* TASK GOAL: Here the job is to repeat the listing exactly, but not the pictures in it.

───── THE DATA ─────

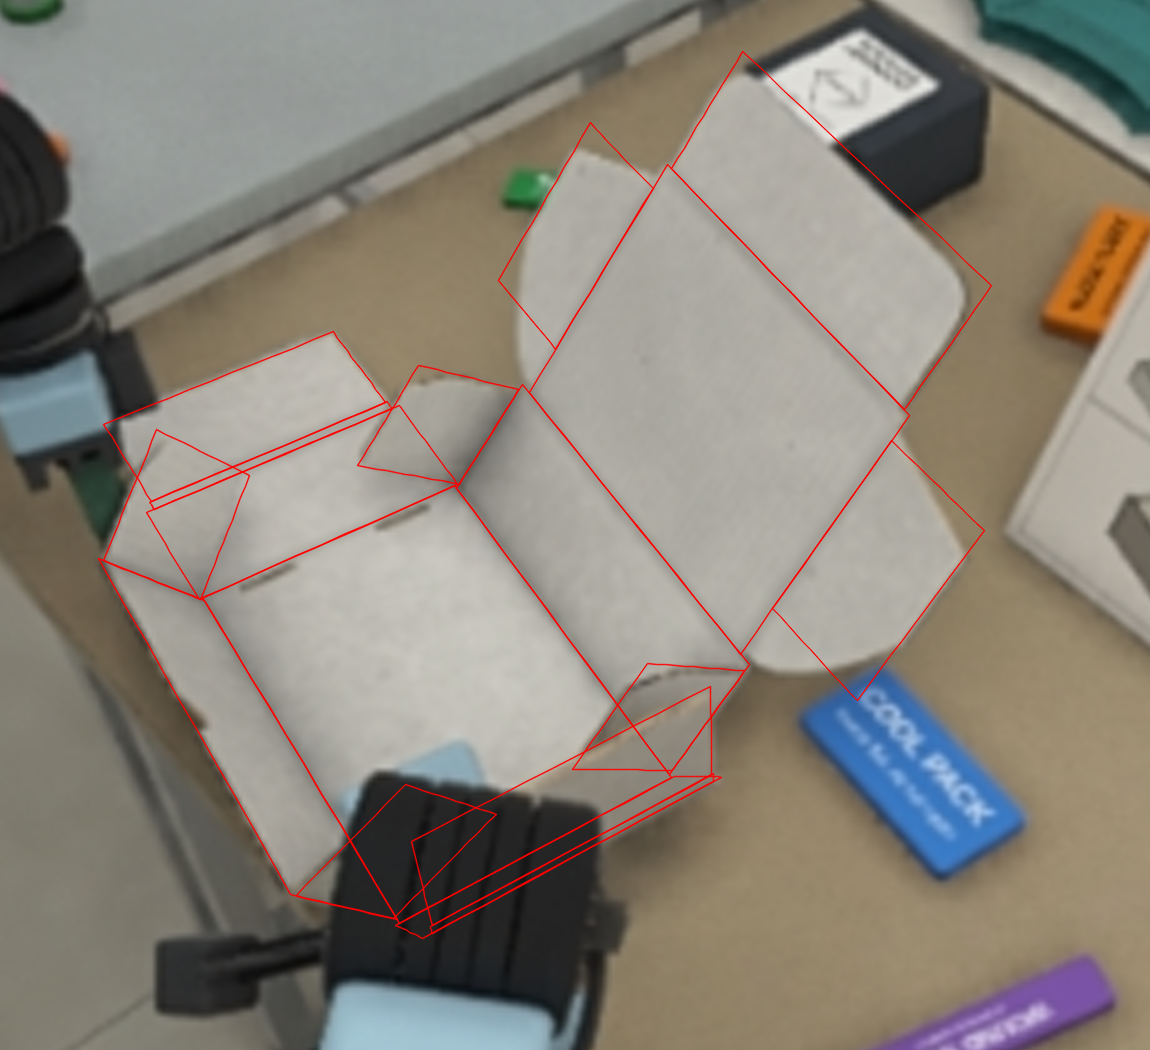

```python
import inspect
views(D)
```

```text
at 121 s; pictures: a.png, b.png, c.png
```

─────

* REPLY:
```python
import inspect
views(D)
```

```text
at 121 s; pictures: a.png, b.png, c.png
```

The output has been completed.